Canadian authorities said the outbreak had been linked to "exposure to romaine lettuce."
"The cause of contamination has not been identified. The outbreak appears to be ongoing, as illnesses linked to romaine lettuce continue to be reported," the Canadian agency said. "These illnesses indicate that contaminated romaine lettuce may still be on the market (including in restaurants, grocery stores and any establishments that serve food)."
Fowlie told ABC News today that the CDC is still collecting information to determine whether there is a food item in common among the sick people, including leafy greens and romaine.
"Preliminary results show that the type of E. coli making people sick in both countries is closely related genetically, meaning the ill people are more likely to share a common source of infection," the CDC said in its news release.

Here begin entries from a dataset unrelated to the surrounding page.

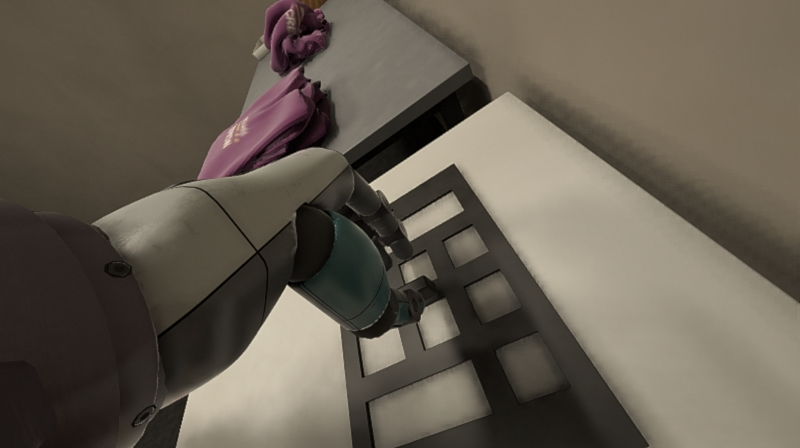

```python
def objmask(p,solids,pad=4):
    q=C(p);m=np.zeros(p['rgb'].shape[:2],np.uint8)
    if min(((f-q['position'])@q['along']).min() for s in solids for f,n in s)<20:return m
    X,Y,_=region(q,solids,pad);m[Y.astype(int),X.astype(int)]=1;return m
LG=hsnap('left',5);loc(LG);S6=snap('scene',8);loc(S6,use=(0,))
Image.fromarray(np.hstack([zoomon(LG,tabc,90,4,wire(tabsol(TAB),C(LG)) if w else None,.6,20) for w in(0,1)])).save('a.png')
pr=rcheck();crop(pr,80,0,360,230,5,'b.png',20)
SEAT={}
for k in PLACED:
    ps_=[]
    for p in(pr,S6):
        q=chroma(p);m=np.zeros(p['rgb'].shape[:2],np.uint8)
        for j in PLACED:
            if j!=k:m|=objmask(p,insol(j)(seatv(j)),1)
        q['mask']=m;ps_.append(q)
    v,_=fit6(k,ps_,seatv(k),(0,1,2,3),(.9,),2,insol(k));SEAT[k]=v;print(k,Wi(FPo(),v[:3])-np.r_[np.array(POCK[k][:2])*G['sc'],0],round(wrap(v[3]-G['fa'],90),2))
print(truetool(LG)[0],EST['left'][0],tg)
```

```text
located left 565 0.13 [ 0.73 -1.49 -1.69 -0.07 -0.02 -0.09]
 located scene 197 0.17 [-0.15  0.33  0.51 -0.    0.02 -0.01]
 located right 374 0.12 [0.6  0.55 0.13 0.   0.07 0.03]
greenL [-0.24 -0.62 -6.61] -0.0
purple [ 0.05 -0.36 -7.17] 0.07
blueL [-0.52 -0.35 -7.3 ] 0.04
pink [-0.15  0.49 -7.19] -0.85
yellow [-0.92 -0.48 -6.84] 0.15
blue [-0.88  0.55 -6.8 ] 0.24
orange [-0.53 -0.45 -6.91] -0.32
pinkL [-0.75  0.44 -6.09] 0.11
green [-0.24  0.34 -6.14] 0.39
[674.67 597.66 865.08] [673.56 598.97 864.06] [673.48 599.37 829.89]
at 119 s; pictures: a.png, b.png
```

The U.S. agency said the Food and Drug Administration and several state were also involved in the probe. The CDC said, however, in its release that because it had not yet identified a source of the infections, it was unable to recommend whether U.S. residents should avoid a particular food.
"This investigation is ongoing, and more information will be released as it becomes available," the CDC said.
In the meantime, Consumer Reports experts have cautioned consumers to avoid romaine lettuce until the source of the outbreak has been uncovered.
"Even though we can't say with 100 percent certainty that romaine lettuce is the cause of the E. coli outbreak in the U.S., a greater degree of caution is appropriate given that lettuce is almost always consumed raw," James Rogers, director of Food Safety and Research at Consumer Reports, said in a report posted on the agency's website.